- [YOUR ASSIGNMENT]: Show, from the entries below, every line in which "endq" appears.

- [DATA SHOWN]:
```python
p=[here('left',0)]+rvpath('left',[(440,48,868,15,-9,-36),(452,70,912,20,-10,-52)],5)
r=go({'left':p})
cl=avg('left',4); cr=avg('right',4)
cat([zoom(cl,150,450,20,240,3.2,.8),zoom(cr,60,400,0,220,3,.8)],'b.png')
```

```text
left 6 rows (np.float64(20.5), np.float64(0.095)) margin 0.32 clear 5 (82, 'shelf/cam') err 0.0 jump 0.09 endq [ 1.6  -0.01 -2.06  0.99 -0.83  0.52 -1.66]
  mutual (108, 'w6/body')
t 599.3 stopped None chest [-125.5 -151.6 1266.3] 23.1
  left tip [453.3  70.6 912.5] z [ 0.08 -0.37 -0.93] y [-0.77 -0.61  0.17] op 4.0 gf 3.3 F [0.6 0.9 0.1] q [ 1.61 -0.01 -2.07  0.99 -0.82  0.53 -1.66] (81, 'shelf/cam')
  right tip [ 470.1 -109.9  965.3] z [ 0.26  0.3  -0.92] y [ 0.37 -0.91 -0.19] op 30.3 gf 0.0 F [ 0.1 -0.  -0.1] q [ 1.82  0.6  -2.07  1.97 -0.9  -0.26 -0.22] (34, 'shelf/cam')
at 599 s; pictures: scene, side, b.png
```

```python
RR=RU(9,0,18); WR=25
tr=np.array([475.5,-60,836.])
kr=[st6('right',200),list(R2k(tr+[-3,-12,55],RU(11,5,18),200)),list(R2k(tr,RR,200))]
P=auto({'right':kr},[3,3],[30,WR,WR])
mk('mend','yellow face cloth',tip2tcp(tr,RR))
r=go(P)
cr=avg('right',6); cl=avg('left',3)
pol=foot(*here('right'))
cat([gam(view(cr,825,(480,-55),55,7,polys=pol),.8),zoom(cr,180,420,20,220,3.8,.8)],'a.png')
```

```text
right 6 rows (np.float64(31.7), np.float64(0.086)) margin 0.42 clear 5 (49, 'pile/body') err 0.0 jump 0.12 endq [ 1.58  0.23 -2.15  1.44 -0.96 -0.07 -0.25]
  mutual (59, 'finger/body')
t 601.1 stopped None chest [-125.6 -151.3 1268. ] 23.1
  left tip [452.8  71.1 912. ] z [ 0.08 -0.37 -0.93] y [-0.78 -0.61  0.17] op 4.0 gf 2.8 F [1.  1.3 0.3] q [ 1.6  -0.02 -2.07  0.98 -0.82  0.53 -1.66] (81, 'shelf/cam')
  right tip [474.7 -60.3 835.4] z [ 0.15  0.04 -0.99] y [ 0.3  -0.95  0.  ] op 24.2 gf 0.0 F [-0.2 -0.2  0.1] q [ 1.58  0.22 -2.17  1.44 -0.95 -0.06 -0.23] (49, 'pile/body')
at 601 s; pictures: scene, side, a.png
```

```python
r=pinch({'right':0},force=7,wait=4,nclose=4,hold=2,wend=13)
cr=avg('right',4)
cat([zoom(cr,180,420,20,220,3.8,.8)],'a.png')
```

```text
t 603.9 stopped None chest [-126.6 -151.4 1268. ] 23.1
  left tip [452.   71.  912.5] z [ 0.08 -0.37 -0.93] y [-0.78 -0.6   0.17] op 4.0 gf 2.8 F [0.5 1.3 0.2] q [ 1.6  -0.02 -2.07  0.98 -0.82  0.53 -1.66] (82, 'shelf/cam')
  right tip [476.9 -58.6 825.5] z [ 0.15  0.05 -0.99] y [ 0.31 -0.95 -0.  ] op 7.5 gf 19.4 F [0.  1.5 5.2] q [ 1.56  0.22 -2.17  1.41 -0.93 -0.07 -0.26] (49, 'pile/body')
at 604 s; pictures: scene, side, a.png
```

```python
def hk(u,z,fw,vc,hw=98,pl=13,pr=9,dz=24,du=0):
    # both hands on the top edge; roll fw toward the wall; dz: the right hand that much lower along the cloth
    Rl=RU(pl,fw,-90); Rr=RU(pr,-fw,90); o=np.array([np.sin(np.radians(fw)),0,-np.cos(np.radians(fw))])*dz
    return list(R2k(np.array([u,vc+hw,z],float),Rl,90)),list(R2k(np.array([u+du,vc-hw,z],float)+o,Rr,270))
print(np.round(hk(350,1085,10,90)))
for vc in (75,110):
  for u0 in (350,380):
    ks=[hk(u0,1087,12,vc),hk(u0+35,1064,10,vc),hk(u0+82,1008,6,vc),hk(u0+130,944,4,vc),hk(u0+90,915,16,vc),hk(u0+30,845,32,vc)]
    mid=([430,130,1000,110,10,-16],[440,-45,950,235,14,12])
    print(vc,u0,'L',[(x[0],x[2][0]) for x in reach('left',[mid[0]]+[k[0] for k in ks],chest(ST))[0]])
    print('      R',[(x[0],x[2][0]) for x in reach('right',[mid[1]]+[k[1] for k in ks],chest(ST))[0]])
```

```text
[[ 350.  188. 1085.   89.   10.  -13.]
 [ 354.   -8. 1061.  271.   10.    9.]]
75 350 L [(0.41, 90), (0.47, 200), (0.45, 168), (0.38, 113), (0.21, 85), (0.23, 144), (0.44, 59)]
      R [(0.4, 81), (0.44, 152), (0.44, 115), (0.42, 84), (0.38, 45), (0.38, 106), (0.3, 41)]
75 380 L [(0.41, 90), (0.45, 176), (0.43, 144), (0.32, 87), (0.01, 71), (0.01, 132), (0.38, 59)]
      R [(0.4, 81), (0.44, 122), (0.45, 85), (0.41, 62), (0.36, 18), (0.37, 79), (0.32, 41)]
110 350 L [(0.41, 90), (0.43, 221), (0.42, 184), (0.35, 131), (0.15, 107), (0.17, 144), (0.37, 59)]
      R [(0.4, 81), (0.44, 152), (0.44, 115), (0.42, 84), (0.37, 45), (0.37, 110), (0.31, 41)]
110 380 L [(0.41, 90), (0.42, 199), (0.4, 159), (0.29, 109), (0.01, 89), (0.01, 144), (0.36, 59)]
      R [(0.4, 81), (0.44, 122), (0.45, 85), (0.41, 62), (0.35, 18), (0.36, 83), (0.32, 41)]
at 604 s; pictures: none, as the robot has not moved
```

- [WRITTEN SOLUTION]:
left 6 rows (np.float64(20.5), np.float64(0.095)) margin 0.32 clear 5 (82, 'shelf/cam') err 0.0 jump 0.09 endq [ 1.6  -0.01 -2.06  0.99 -0.83  0.52 -1.66]
right 6 rows (np.float64(31.7), np.float64(0.086)) margin 0.42 clear 5 (49, 'pile/body') err 0.0 jump 0.12 endq [ 1.58  0.23 -2.15  1.44 -0.96 -0.07 -0.25]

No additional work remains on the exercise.